Biblical Commentary
(Bible study)

Luke 14:1, 7-14




1It happened, when he went into the house of one of the rulers of the Pharisees on a Sabbath to eat bread, that they were watching him….

Meals are important in Luke-Acts. Jesus’ critics accused Jesus of being a winebibber and a glutton (7:34). He has been the guest of a Pharisee at meals on other occasions (7:36; 11:37). The hunger of a great crowd gave rise to a great feeding miracle (9:12-17). At a Passover meal, Jesus will make a Eucharist of ordinary wine and bread (22:14-20). He will be revealed to disciples through the breaking of bread (24:35). The Jerusalem church will criticize Peter for eating with uncircumcised men (Acts 11:1-3). Meals in Luke-Acts are about feeding the soul as much as about feeding the body. Sharing bread creates relationships and prepares disciples for the day when “They will come from the east, west, north, and south, and will sit down in the Kingdom of God” (13:29).

Jesus often has harsh words for Pharisees, so we wonder why a leader of the Pharisees would invite him to dinner. Jesus has a growing reputation as a prophet, and that might be the reason. Also, Luke tells us that “they were watching him closely,” so it is clear that they hope that Jesus will make a mistake that they can exploit.

We might also ask why Jesus would accept such an invitation. He is obviously not intimidated by those in power, and he extends his ministry to include them.
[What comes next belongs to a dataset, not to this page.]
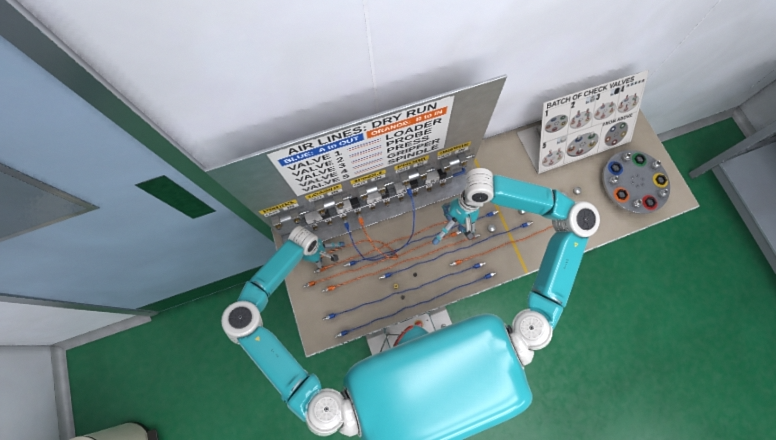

While the pride of the elite might block them from receiving God’s grace, that grace is nevertheless available to them. It is not Jesus who withdraws from the sinner, but the sinner who withdraws from Jesus.

Every leader is subject to scrutiny, and Jesus is a leader. His followers look to him for direction, and his enemies probe him for weakness. As diligent as his enemies might be, they can find nothing other than the false charges that will lead to his crucifixion.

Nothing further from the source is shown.